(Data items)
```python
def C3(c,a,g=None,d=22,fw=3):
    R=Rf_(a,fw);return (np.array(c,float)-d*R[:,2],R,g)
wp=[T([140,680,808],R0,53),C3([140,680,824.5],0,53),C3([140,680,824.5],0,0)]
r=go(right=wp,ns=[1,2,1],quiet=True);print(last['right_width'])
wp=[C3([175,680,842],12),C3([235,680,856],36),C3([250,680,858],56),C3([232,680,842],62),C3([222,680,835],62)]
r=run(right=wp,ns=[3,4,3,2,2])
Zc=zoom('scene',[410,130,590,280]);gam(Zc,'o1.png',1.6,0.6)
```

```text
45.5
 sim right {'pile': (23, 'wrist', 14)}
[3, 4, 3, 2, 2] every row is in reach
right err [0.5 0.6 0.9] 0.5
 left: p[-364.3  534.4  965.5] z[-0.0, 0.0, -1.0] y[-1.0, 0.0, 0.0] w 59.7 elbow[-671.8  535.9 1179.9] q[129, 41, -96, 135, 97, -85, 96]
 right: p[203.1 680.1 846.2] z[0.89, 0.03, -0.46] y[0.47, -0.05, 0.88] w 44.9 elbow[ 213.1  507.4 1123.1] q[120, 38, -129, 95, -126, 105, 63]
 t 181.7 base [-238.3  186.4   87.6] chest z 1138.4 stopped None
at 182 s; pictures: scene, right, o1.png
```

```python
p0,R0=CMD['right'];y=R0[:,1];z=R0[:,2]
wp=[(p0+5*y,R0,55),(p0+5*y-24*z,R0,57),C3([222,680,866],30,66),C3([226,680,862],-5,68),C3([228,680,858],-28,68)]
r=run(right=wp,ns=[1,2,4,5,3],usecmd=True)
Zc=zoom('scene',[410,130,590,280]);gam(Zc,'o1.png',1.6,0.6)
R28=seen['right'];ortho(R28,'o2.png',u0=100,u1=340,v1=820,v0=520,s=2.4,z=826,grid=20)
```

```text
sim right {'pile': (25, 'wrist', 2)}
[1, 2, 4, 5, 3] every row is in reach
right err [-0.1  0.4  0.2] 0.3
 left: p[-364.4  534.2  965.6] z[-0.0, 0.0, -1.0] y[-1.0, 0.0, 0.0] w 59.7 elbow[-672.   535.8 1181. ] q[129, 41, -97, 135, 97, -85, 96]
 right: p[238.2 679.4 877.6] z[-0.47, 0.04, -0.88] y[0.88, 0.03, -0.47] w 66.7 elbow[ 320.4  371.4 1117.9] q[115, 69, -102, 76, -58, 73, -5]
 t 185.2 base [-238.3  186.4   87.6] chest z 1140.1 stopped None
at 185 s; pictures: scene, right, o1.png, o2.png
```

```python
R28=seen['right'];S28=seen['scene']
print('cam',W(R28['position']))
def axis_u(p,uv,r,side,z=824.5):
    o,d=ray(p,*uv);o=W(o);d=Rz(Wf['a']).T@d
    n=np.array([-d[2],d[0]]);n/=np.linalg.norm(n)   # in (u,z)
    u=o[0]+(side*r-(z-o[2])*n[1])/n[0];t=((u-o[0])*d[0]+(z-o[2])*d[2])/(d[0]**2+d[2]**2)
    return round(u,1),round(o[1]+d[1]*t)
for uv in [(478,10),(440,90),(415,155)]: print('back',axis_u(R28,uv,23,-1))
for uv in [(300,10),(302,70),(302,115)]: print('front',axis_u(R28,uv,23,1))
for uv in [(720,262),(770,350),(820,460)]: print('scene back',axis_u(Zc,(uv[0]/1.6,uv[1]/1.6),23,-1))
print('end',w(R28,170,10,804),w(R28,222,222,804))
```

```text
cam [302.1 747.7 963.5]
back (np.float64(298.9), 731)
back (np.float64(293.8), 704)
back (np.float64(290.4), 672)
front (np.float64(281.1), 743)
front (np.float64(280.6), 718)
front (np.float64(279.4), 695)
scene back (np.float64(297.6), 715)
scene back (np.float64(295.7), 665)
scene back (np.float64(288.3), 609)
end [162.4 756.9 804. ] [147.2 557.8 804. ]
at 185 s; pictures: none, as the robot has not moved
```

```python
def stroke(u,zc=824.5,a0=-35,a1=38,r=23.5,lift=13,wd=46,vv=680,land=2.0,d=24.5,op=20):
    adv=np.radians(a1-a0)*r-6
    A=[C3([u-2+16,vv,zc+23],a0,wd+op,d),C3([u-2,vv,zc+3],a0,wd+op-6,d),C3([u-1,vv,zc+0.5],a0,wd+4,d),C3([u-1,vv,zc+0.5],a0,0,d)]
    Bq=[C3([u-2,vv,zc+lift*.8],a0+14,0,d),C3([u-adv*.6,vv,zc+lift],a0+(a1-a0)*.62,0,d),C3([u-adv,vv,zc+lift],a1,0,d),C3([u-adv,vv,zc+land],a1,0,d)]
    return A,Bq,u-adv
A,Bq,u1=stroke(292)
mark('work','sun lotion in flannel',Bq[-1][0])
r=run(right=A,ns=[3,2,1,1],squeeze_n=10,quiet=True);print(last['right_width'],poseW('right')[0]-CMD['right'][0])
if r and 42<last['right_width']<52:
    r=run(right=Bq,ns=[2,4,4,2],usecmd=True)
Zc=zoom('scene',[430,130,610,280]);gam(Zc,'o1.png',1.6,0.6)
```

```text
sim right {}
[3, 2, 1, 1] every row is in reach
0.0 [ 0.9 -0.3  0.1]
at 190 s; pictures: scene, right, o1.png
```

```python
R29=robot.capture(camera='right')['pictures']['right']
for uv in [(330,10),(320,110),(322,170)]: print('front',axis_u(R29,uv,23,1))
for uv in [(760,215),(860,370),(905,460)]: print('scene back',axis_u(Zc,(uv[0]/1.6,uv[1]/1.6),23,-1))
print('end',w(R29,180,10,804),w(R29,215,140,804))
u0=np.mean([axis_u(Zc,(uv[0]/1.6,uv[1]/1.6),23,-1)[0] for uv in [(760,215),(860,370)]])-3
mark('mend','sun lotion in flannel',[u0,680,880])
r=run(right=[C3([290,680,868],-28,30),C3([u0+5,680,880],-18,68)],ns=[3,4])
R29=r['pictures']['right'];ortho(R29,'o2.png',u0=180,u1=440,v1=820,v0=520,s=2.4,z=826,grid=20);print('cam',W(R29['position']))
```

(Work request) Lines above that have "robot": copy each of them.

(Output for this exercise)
at 185 s; pictures: none, as the robot has not moved
R29=robot.capture(camera='right')['pictures']['right']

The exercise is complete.